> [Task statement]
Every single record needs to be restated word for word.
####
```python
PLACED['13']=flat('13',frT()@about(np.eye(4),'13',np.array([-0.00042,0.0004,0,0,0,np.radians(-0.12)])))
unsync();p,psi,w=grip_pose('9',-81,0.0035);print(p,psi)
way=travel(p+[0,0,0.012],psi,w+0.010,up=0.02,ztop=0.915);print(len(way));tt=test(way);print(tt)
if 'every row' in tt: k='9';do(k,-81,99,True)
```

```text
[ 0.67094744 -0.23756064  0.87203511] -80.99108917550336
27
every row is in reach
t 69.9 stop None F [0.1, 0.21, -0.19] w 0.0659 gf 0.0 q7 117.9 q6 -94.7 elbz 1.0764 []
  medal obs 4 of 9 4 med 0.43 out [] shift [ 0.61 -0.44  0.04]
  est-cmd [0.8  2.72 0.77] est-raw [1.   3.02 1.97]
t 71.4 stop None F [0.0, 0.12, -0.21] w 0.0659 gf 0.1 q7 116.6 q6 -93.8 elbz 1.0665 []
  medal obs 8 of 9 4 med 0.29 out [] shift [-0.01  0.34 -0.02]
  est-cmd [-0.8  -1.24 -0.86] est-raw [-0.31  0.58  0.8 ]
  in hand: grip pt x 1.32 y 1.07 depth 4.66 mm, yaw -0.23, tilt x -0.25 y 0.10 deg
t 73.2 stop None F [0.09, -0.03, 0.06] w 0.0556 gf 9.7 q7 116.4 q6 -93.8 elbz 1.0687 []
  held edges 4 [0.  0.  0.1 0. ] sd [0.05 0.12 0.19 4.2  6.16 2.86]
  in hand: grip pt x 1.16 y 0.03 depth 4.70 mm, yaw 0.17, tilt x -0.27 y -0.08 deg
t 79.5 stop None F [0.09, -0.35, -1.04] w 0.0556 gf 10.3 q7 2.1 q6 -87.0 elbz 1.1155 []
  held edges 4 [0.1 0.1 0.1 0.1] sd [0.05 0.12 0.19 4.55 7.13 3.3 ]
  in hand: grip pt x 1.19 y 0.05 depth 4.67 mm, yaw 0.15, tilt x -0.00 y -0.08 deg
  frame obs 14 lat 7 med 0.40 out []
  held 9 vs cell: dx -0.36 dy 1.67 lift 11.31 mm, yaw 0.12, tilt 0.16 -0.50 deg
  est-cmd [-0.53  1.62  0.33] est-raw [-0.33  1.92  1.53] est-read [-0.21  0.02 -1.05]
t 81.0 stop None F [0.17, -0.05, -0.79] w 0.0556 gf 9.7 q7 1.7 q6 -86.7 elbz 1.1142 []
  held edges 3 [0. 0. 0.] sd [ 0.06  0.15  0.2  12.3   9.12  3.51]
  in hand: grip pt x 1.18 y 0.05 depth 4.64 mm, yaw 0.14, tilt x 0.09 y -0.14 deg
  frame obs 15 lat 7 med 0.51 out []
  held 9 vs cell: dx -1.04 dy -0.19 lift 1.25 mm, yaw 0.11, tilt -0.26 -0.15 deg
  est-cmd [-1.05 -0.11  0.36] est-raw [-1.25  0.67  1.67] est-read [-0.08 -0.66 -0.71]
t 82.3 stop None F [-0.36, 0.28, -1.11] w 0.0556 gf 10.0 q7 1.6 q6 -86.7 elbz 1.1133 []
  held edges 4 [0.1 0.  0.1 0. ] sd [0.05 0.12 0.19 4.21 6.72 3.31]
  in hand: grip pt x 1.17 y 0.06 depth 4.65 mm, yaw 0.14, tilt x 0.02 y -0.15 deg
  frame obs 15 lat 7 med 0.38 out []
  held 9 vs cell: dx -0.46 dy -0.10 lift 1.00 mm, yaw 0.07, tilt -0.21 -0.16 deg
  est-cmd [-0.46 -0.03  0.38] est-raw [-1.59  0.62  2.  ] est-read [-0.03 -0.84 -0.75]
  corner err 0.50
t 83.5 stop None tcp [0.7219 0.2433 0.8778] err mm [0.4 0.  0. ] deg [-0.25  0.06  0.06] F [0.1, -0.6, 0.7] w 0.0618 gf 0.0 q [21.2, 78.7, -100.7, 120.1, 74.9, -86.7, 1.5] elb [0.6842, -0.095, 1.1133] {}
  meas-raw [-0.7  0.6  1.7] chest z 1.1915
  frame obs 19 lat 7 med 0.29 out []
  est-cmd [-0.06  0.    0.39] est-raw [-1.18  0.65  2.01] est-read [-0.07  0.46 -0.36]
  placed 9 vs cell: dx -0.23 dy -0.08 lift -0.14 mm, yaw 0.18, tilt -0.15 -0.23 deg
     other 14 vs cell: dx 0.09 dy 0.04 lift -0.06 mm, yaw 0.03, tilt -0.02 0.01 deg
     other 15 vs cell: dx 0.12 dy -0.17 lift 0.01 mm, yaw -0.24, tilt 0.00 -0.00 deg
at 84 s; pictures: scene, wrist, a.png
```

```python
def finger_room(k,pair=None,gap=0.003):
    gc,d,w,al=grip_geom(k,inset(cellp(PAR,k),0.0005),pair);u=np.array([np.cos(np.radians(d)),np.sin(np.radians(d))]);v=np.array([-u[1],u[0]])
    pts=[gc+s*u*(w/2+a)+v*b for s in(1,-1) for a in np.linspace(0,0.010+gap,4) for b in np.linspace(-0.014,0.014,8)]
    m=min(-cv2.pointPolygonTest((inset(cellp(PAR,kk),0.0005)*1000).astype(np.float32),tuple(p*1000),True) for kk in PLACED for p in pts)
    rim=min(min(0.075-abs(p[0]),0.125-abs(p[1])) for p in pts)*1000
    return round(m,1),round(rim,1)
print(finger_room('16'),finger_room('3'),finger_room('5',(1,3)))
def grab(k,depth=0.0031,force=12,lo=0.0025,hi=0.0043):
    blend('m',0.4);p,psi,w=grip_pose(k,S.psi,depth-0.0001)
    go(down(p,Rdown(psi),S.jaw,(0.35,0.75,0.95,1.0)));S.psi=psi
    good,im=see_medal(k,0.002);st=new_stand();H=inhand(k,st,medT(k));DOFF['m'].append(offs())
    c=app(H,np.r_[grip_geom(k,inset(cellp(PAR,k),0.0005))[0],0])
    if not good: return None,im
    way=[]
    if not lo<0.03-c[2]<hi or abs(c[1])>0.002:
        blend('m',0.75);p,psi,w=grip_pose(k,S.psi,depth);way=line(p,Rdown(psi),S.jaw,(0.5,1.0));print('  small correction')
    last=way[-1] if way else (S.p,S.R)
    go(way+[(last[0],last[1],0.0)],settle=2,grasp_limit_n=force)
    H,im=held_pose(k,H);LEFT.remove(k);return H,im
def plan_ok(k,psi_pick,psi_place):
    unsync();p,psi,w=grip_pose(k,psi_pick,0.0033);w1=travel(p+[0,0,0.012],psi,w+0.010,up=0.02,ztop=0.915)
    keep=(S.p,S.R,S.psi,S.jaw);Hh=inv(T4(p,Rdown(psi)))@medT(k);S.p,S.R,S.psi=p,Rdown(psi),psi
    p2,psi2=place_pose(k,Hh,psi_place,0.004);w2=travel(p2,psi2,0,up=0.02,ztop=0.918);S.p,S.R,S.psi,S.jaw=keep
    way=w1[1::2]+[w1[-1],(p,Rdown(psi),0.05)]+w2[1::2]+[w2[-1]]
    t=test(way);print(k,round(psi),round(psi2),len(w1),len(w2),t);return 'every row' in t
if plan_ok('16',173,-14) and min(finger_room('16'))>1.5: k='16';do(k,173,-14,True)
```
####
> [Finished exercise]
```python
PLACED['13']=flat('13',frT()@about(np.eye(4),'13',np.array([-0.00042,0.0004,0,0,0,np.radians(-0.12)])))
unsync();p,psi,w=grip_pose('9',-81,0.0035);print(p,psi)
way=travel(p+[0,0,0.012],psi,w+0.010,up=0.02,ztop=0.915);print(len(way));tt=test(way);print(tt)
if 'every row' in tt: k='9';do(k,-81,99,True)
```

```text
[ 0.67094744 -0.23756064  0.87203511] -80.99108917550336
27
every row is in reach
t 69.9 stop None F [0.1, 0.21, -0.19] w 0.0659 gf 0.0 q7 117.9 q6 -94.7 elbz 1.0764 []
  medal obs 4 of 9 4 med 0.43 out [] shift [ 0.61 -0.44  0.04]
  est-cmd [0.8  2.72 0.77] est-raw [1.   3.02 1.97]
t 71.4 stop None F [0.0, 0.12, -0.21] w 0.0659 gf 0.1 q7 116.6 q6 -93.8 elbz 1.0665 []
  medal obs 8 of 9 4 med 0.29 out [] shift [-0.01  0.34 -0.02]
  est-cmd [-0.8  -1.24 -0.86] est-raw [-0.31  0.58  0.8 ]
  in hand: grip pt x 1.32 y 1.07 depth 4.66 mm, yaw -0.23, tilt x -0.25 y 0.10 deg
t 73.2 stop None F [0.09, -0.03, 0.06] w 0.0556 gf 9.7 q7 116.4 q6 -93.8 elbz 1.0687 []
  held edges 4 [0.  0.  0.1 0. ] sd [0.05 0.12 0.19 4.2  6.16 2.86]
  in hand: grip pt x 1.16 y 0.03 depth 4.70 mm, yaw 0.17, tilt x -0.27 y -0.08 deg
t 79.5 stop None F [0.09, -0.35, -1.04] w 0.0556 gf 10.3 q7 2.1 q6 -87.0 elbz 1.1155 []
  held edges 4 [0.1 0.1 0.1 0.1] sd [0.05 0.12 0.19 4.55 7.13 3.3 ]
  in hand: grip pt x 1.19 y 0.05 depth 4.67 mm, yaw 0.15, tilt x -0.00 y -0.08 deg
  frame obs 14 lat 7 med 0.40 out []
  held 9 vs cell: dx -0.36 dy 1.67 lift 11.31 mm, yaw 0.12, tilt 0.16 -0.50 deg
  est-cmd [-0.53  1.62  0.33] est-raw [-0.33  1.92  1.53] est-read [-0.21  0.02 -1.05]
t 81.0 stop None F [0.17, -0.05, -0.79] w 0.0556 gf 9.7 q7 1.7 q6 -86.7 elbz 1.1142 []
  held edges 3 [0. 0. 0.] sd [ 0.06  0.15  0.2  12.3   9.12  3.51]
  in hand: grip pt x 1.18 y 0.05 depth 4.64 mm, yaw 0.14, tilt x 0.09 y -0.14 deg
  frame obs 15 lat 7 med 0.51 out []
  held 9 vs cell: dx -1.04 dy -0.19 lift 1.25 mm, yaw 0.11, tilt -0.26 -0.15 deg
  est-cmd [-1.05 -0.11  0.36] est-raw [-1.25  0.67  1.67] est-read [-0.08 -0.66 -0.71]
t 82.3 stop None F [-0.36, 0.28, -1.11] w 0.0556 gf 10.0 q7 1.6 q6 -86.7 elbz 1.1133 []
  held edges 4 [0.1 0.  0.1 0. ] sd [0.05 0.12 0.19 4.21 6.72 3.31]
  in hand: grip pt x 1.17 y 0.06 depth 4.65 mm, yaw 0.14, tilt x 0.02 y -0.15 deg
  frame obs 15 lat 7 med 0.38 out []
  held 9 vs cell: dx -0.46 dy -0.10 lift 1.00 mm, yaw 0.07, tilt -0.21 -0.16 deg
  est-cmd [-0.46 -0.03  0.38] est-raw [-1.59  0.62  2.  ] est-read [-0.03 -0.84 -0.75]
  corner err 0.50
t 83.5 stop None tcp [0.7219 0.2433 0.8778] err mm [0.4 0.  0. ] deg [-0.25  0.06  0.06] F [0.1, -0.6, 0.7] w 0.0618 gf 0.0 q [21.2, 78.7, -100.7, 120.1, 74.9, -86.7, 1.5] elb [0.6842, -0.095, 1.1133] {}
  meas-raw [-0.7  0.6  1.7] chest z 1.1915
  frame obs 19 lat 7 med 0.29 out []
  est-cmd [-0.06  0.    0.39] est-raw [-1.18  0.65  2.01] est-read [-0.07  0.46 -0.36]
  placed 9 vs cell: dx -0.23 dy -0.08 lift -0.14 mm, yaw 0.18, tilt -0.15 -0.23 deg
     other 14 vs cell: dx 0.09 dy 0.04 lift -0.06 mm, yaw 0.03, tilt -0.02 0.01 deg
     other 15 vs cell: dx 0.12 dy -0.17 lift 0.01 mm, yaw -0.24, tilt 0.00 -0.00 deg
at 84 s; pictures: scene, wrist, a.png
```

```python
def finger_room(k,pair=None,gap=0.003):
    gc,d,w,al=grip_geom(k,inset(cellp(PAR,k),0.0005),pair);u=np.array([np.cos(np.radians(d)),np.sin(np.radians(d))]);v=np.array([-u[1],u[0]])
    pts=[gc+s*u*(w/2+a)+v*b for s in(1,-1) for a in np.linspace(0,0.010+gap,4) for b in np.linspace(-0.014,0.014,8)]
    m=min(-cv2.pointPolygonTest((inset(cellp(PAR,kk),0.0005)*1000).astype(np.float32),tuple(p*1000),True) for kk in PLACED for p in pts)
    rim=min(min(0.075-abs(p[0]),0.125-abs(p[1])) for p in pts)*1000
    return round(m,1),round(rim,1)
print(finger_room('16'),finger_room('3'),finger_room('5',(1,3)))
def grab(k,depth=0.0031,force=12,lo=0.0025,hi=0.0043):
    blend('m',0.4);p,psi,w=grip_pose(k,S.psi,depth-0.0001)
    go(down(p,Rdown(psi),S.jaw,(0.35,0.75,0.95,1.0)));S.psi=psi
    good,im=see_medal(k,0.002);st=new_stand();H=inhand(k,st,medT(k));DOFF['m'].append(offs())
    c=app(H,np.r_[grip_geom(k,inset(cellp(PAR,k),0.0005))[0],0])
    if not good: return None,im
    way=[]
    if not lo<0.03-c[2]<hi or abs(c[1])>0.002:
        blend('m',0.75);p,psi,w=grip_pose(k,S.psi,depth);way=line(p,Rdown(psi),S.jaw,(0.5,1.0));print('  small correction')
    last=way[-1] if way else (S.p,S.R)
    go(way+[(last[0],last[1],0.0)],settle=2,grasp_limit_n=force)
    H,im=held_pose(k,H);LEFT.remove(k);return H,im
def plan_ok(k,psi_pick,psi_place):
    unsync();p,psi,w=grip_pose(k,psi_pick,0.0033);w1=travel(p+[0,0,0.012],psi,w+0.010,up=0.02,ztop=0.915)
    keep=(S.p,S.R,S.psi,S.jaw);Hh=inv(T4(p,Rdown(psi)))@medT(k);S.p,S.R,S.psi=p,Rdown(psi),psi
    p2,psi2=place_pose(k,Hh,psi_place,0.004);w2=travel(p2,psi2,0,up=0.02,ztop=0.918);S.p,S.R,S.psi,S.jaw=keep
    way=w1[1::2]+[w1[-1],(p,Rdown(psi),0.05)]+w2[1::2]+[w2[-1]]
    t=test(way);print(k,round(psi),round(psi2),len(w1),len(w2),t);return 'every row' in t
if plan_ok('16',173,-14) and min(finger_room('16'))>1.5: k='16';do(k,173,-14,True)
```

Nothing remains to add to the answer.